Su risa se despliega en la calle como una
serpentina. Como una piñata que estalla y cubre el suelo con un
montón de cositas brillantes.
Y mírala, ella misma parece una piñata;
una de esas antiguas de cerámica, no muy distinta de un botijo hasta
que la rompes. Lleva una de esas faldas que se quedan a medio camino
entre corva y tobillo, estampadas con flores grandes, tan propias de
su edad. Lleva sandalias de tiras estratégicamente dispuestas para
dejar una ventana abierta al juanete. Lleva un marido que pasea con
las manos unidas a la espalda y que siempre calla más que habla. Con
los años el paso de ambos se ha vuelto un poco zoológico: ella
bambolea un peso que no es el de su veintena sobre los pies aún
pequeños, y recuerda así a una paloma. Él dobla hacia afuera los
suyos como un pingüino tranquilo. Son la fauna autóctona del
mercadillo y de los bancos con más sombra de la plaza. Son tus
vecinos del segundo; la mercera que vende camisetas interiores
capaces de hacerte sudar en enero, y su marido; a lo mejor tus
abuelos; tal vez tus padres.
Y ella se ríe como una cría de hace
sesenta años, con una picardía de otro tiempo. Ahora los niños lo
saben todo o casi todo antes de cumplir los catorce, y ya no van a
reírse con una carcajada que mezcla subversión e inocencia. Pero tu
vecina del segundo, o tu madre, sí sabe hacerlo. Ha visto lo mismo
que tú hace un instante: una chica sentada a horcajadas sobre lo que
suponemos un chico, porque está tan a merced de la voracidad de la
de encima, que apenas asoman de él más que unas zapatillas
deportivas. La chica tiene unos minishorts que se le hunden en los
muslos de tersura desafiante, y una melena que es un telón. Qué
jóvenes deben de ser.
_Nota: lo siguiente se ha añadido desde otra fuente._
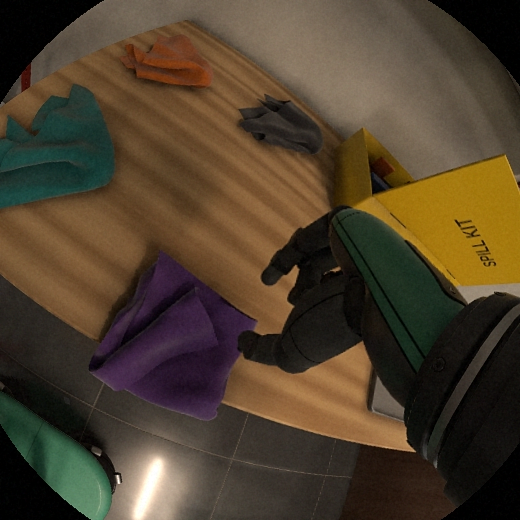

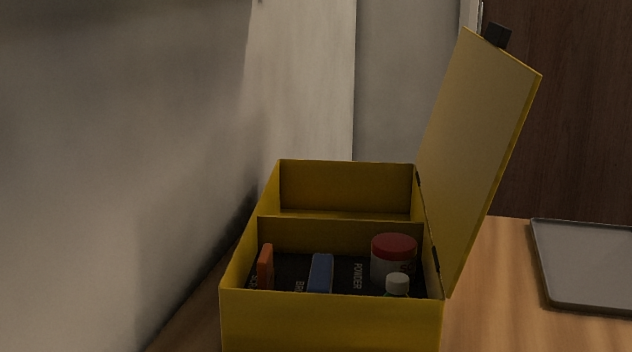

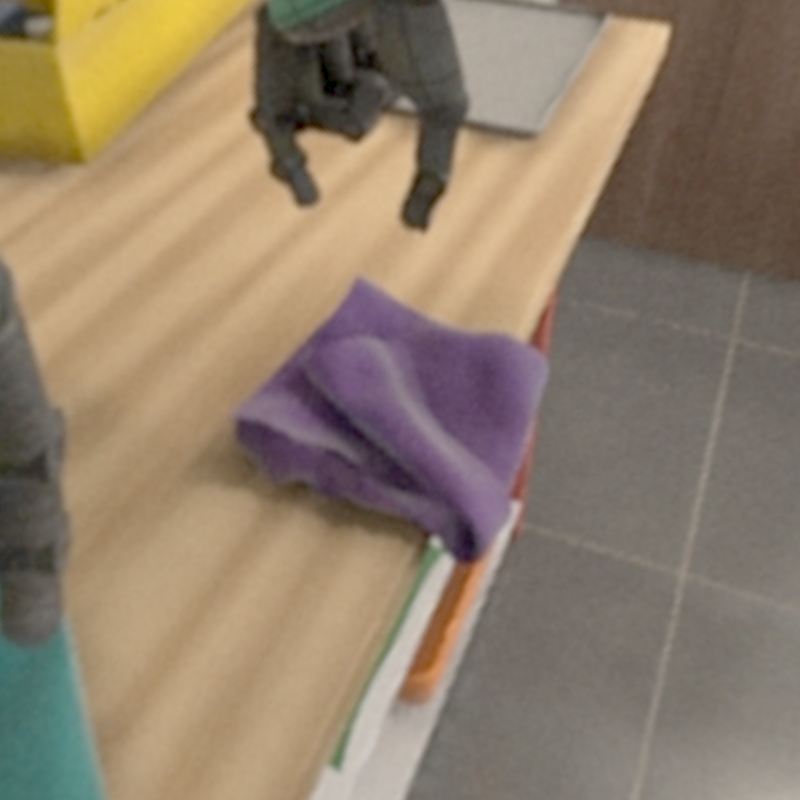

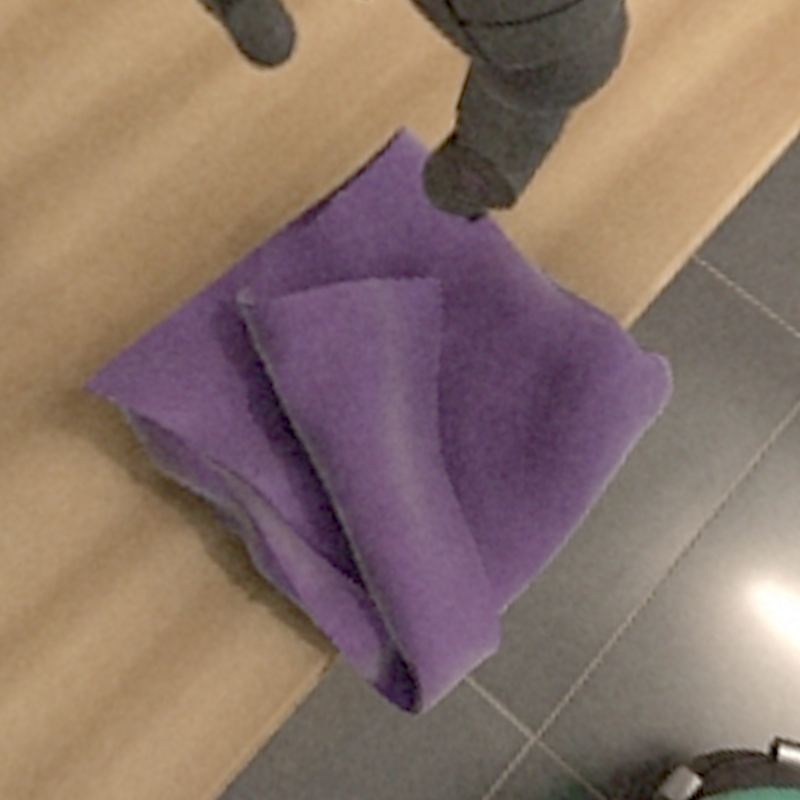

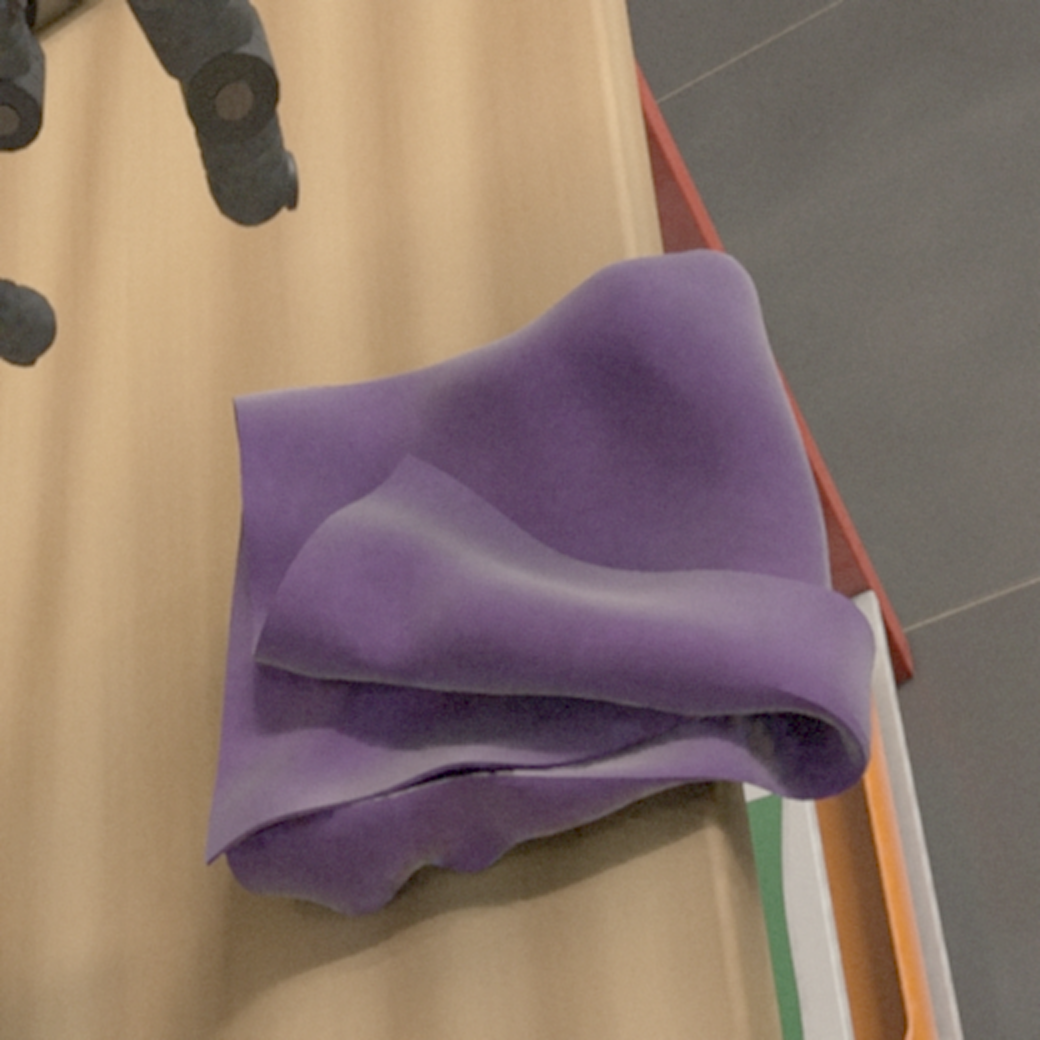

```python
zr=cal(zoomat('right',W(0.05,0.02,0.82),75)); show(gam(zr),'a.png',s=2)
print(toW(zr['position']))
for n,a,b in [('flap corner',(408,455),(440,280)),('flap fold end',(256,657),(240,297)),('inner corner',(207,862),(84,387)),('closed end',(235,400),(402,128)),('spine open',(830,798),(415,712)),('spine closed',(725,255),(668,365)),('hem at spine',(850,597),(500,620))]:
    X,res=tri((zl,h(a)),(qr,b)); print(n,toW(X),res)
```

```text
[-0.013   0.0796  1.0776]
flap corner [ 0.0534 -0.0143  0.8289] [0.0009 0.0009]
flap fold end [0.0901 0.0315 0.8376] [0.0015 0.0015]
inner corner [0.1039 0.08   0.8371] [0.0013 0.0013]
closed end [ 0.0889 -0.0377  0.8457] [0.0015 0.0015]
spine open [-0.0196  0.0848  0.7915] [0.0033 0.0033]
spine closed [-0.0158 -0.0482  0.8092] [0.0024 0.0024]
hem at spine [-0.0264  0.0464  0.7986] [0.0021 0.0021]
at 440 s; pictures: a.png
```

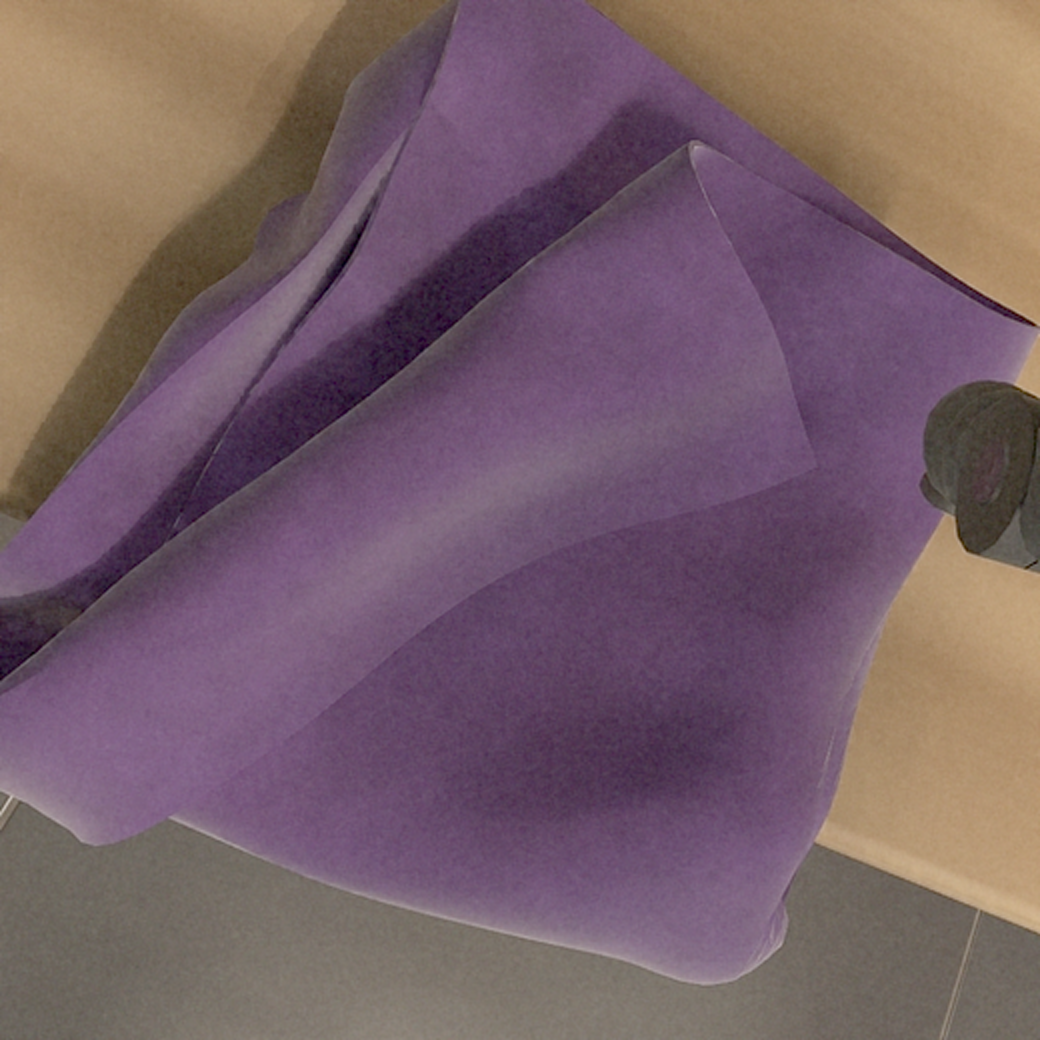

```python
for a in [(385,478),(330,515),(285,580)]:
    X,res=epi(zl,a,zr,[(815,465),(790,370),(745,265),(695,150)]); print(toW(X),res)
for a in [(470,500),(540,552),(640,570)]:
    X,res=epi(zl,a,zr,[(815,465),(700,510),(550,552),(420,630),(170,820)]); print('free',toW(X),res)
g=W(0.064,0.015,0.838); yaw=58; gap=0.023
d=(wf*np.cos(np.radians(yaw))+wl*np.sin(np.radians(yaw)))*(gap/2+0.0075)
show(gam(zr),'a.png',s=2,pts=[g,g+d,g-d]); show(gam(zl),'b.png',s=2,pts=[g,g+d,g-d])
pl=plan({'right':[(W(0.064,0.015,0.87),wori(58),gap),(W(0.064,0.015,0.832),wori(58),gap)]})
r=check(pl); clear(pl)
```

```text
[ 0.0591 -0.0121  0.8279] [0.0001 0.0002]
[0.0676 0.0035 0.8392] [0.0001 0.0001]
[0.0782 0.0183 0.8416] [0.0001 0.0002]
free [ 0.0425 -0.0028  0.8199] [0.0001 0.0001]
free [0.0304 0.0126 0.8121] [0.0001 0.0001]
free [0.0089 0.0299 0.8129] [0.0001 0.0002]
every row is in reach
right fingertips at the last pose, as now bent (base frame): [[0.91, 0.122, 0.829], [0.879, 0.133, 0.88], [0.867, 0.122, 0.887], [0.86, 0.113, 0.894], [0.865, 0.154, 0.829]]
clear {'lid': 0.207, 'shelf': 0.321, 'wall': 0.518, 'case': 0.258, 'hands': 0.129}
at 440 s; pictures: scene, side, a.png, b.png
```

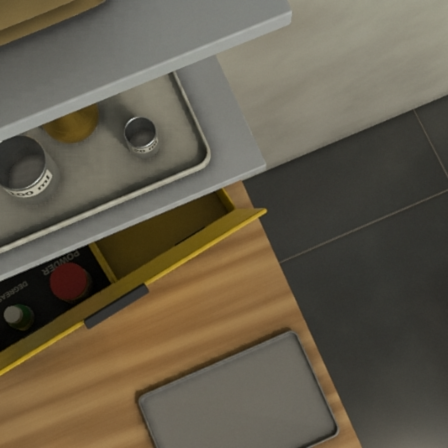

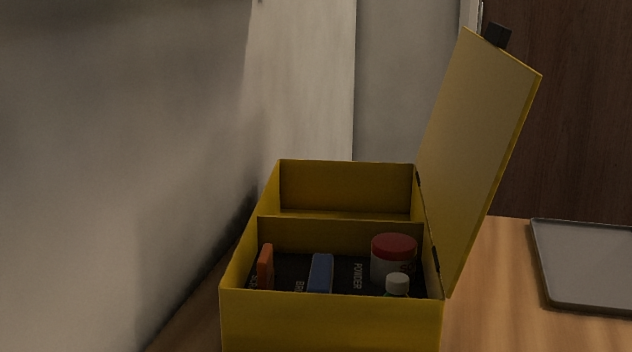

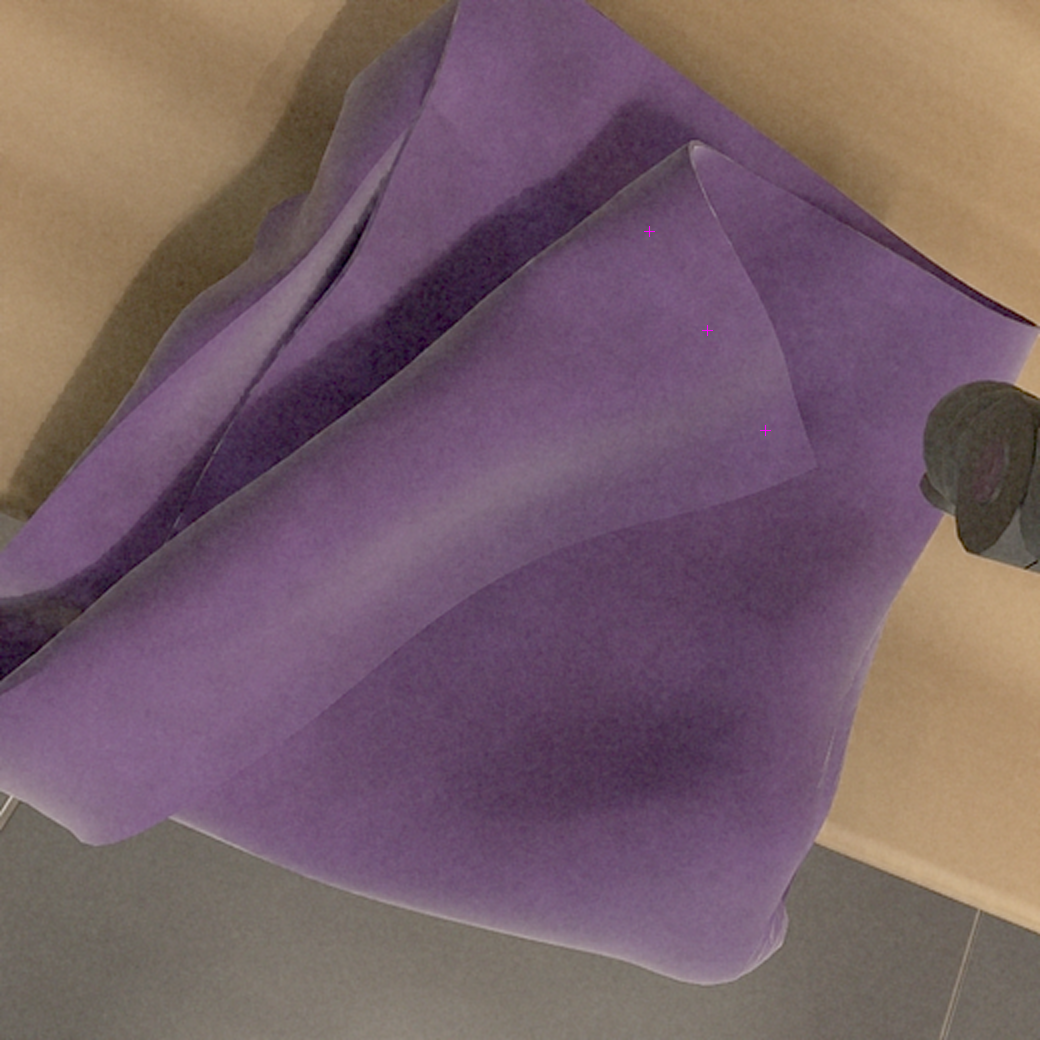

Qué manera de estar expuestos y a la vez
ocultos en sí mismos.
¿Crees que la mercera, o tu abuela, se
está riendo de ellos? En absoluto. Al verlos le ha dicho a su marido
vamos a hacer nosotros lo mismo. Tú te sientas en un banco y yo
me espatarro encima. Y ha empezado a reírse como una chiquilla.
Como una serpentina. Como una piñata que estalla y derrama todo su
contenido. Pongamos que ese todo son cincuenta años de intimidad
conyugal, puestos uno detrás del otro en una serie que a veces
conduce al tedio, y a veces a la complicidad. Y también la
conciencia divertida de la edad que ambos tienen, la aceptación de
que ellos ya han cedido dos y hasta tres puestos en la cadena de la
generación.
Seguro que de novios no hicieron lo que
hacen estos chicos de ahora. No se besuquearon en un parque, no se
dieron el lote delante de gente que, cuando aprieta la hormona, es
menos que nadie. No se restregaron bultos de cuya naturaleza ella no
tenía más que una leve sospecha. Se imagina echada sobre su Pepe a
la luz del día y en plena calle, y su osadía es la misma que si lo
hubiera propuesto en los tiempos de antes de casarse. Pero sin la
historia de su matrimonio, la risa no sería la misma: no sonaría
así de irónica, no llevaría tanta guasa, no estaría teñida de
camaradería. Toda esa solemnidad de los tiempos carnívoros, si es
que los tuvieron, se aflojó más bien rápida. Los muslos de gacela
se pican como si la celulitis fuera metralla. El ardor es una cosa
que no aguanta veinte mil cenas juntos en zapatillas de estar por
casa.
Y al final ningún lazo ata más fuerte
que el humor compartido. Tu vecina, tu madre, no sabe que su risa es
más sexy que las piernas de una chica.
¡Jope, he escrito un comentario y no ha salido! Te decía que me ha encantado: la serpentina y la risa y también ese humor cómplice que sólo lo dan los años frente a la osadía de una juventud que piensa que cuando vive algo por primera vez, es la primera vez que se vive.
ResponderEliminarNo me importa repetir los "besos mil" de antes.
Muuuas
Y a mí no me importa repetir que has nacido para hacer frases célebres. Por lo de la juventud que piensa que etc, lo digo.
EliminarBesos dos mil (por este comentario y por el esfumado)
Este último párrafo me ha derrotado. Ojalá sea como dices.
ResponderEliminarOjalá sabe a fatalismo. Lo contrario de la voluntad expresada por el humor como enseña.